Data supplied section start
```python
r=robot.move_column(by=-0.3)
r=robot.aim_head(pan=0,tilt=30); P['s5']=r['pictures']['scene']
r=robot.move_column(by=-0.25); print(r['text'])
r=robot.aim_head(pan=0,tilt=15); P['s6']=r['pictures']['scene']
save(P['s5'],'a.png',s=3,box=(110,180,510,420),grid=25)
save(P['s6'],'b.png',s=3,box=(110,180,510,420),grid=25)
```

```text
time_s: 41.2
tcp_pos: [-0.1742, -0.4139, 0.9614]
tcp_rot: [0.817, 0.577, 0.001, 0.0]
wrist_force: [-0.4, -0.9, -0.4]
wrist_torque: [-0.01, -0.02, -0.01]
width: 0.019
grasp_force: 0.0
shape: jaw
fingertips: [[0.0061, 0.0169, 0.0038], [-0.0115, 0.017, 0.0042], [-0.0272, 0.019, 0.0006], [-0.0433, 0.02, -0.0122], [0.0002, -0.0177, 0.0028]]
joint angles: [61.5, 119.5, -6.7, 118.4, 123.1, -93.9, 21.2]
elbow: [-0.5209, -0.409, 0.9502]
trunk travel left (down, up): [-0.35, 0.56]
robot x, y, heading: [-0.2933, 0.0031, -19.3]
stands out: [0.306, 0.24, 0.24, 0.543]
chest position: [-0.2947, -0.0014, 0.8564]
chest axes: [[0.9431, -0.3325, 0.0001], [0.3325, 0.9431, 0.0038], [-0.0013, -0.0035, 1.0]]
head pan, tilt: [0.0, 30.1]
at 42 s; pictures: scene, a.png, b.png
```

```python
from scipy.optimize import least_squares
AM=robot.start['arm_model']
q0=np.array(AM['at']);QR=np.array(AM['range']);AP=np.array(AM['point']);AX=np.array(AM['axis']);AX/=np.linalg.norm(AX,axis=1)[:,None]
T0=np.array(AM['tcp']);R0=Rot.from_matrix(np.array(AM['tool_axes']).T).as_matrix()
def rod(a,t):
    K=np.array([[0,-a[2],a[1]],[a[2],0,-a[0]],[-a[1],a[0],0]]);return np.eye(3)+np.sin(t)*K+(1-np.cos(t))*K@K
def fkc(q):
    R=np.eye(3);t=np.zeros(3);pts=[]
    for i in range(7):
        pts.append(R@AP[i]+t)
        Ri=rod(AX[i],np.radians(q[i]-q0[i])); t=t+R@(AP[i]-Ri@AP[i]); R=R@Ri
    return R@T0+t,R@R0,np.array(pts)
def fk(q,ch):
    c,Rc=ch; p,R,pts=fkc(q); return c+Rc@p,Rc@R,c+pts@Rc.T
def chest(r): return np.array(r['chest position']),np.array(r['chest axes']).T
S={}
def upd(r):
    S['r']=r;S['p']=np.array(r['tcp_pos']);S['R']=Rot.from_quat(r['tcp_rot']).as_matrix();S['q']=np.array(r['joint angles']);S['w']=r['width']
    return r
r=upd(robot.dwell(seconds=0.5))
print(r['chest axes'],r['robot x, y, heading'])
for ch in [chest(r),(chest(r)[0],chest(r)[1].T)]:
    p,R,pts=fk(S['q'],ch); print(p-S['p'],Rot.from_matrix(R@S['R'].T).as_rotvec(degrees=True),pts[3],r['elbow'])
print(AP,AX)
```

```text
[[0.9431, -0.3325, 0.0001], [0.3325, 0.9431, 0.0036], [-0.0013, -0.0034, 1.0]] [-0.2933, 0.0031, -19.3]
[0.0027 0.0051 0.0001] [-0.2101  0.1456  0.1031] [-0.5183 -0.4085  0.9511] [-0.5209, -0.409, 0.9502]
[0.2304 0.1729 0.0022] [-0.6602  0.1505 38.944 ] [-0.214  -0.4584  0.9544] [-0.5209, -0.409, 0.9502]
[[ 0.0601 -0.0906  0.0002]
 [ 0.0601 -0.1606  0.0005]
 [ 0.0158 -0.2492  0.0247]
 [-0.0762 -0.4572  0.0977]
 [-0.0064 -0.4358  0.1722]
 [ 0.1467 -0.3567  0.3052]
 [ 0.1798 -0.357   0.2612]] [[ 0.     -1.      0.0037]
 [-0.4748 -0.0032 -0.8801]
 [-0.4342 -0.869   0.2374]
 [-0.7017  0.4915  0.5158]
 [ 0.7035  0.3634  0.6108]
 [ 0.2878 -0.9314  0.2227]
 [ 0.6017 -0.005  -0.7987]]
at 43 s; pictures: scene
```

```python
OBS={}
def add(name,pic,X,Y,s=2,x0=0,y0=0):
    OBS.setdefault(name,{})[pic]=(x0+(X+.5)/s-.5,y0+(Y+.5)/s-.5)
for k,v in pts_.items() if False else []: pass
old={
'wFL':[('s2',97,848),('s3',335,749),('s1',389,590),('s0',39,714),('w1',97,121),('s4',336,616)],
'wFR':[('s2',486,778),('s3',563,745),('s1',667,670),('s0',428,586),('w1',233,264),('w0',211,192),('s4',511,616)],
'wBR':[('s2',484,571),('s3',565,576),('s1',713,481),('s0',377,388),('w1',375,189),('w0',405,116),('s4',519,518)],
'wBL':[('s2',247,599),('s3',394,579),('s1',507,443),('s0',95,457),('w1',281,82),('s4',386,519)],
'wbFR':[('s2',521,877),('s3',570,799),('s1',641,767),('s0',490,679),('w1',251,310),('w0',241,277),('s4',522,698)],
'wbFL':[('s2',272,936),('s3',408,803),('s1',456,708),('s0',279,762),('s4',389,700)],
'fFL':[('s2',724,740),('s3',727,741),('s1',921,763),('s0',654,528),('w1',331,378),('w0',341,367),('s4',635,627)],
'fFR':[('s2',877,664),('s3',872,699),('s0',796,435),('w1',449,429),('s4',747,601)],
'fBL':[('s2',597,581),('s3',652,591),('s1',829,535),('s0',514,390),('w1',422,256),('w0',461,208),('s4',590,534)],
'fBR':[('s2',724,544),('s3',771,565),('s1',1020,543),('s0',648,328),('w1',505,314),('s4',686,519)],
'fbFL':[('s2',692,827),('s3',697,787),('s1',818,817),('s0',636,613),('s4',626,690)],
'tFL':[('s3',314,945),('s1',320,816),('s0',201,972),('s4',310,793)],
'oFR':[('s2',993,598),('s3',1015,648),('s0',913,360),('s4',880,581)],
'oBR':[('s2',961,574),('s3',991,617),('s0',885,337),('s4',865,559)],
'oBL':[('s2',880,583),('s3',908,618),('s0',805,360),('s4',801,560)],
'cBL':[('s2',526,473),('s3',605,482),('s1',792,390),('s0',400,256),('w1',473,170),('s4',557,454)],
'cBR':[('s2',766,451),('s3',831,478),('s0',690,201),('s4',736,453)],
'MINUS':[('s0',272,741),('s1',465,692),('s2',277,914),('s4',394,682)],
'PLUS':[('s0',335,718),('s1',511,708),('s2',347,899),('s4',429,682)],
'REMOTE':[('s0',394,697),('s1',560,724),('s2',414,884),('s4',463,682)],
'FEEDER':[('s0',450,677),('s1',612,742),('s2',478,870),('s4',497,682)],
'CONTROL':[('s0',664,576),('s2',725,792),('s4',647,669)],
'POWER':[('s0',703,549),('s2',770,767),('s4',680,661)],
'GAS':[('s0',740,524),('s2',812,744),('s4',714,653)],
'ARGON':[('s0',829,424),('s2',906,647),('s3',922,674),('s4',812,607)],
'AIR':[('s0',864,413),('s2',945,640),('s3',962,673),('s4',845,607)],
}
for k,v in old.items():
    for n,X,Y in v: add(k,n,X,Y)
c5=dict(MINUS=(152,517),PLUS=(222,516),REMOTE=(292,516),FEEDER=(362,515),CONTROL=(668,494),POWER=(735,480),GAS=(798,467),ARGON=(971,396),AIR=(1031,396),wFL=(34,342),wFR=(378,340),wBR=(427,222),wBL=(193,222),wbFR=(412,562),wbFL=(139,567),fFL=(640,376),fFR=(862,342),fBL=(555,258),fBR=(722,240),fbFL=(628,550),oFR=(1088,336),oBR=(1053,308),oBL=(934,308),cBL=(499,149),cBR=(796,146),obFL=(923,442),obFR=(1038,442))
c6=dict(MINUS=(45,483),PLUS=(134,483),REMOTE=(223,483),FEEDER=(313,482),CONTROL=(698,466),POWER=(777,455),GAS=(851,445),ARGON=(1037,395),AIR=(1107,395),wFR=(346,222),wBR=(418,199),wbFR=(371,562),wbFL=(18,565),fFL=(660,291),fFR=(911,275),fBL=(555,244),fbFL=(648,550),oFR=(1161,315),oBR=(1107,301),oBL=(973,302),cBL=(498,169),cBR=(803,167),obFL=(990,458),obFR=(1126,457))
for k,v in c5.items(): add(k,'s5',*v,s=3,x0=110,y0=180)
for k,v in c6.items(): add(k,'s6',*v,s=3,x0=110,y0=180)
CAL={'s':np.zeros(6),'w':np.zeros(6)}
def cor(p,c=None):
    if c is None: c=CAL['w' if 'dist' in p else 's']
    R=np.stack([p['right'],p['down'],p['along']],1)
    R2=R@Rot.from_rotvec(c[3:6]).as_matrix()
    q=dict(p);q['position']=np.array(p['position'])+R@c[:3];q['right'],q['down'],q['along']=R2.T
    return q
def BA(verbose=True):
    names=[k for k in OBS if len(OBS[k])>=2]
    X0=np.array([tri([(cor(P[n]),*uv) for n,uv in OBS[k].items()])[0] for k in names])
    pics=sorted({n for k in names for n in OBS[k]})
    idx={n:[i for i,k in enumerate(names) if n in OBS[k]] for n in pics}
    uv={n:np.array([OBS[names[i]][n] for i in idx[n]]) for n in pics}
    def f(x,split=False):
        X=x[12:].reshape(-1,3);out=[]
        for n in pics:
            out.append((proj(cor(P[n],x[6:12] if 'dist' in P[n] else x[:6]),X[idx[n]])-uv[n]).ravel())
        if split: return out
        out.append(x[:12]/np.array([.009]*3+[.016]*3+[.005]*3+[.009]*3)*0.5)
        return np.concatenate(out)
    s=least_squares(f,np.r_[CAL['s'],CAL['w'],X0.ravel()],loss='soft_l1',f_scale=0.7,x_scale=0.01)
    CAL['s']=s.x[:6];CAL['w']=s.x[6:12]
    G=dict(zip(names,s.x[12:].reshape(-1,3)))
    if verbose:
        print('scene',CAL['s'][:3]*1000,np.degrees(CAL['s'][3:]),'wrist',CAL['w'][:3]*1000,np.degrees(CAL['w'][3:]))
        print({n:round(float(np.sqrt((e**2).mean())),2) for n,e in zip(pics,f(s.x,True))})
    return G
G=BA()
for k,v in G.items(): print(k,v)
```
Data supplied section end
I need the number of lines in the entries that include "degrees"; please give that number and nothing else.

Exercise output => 2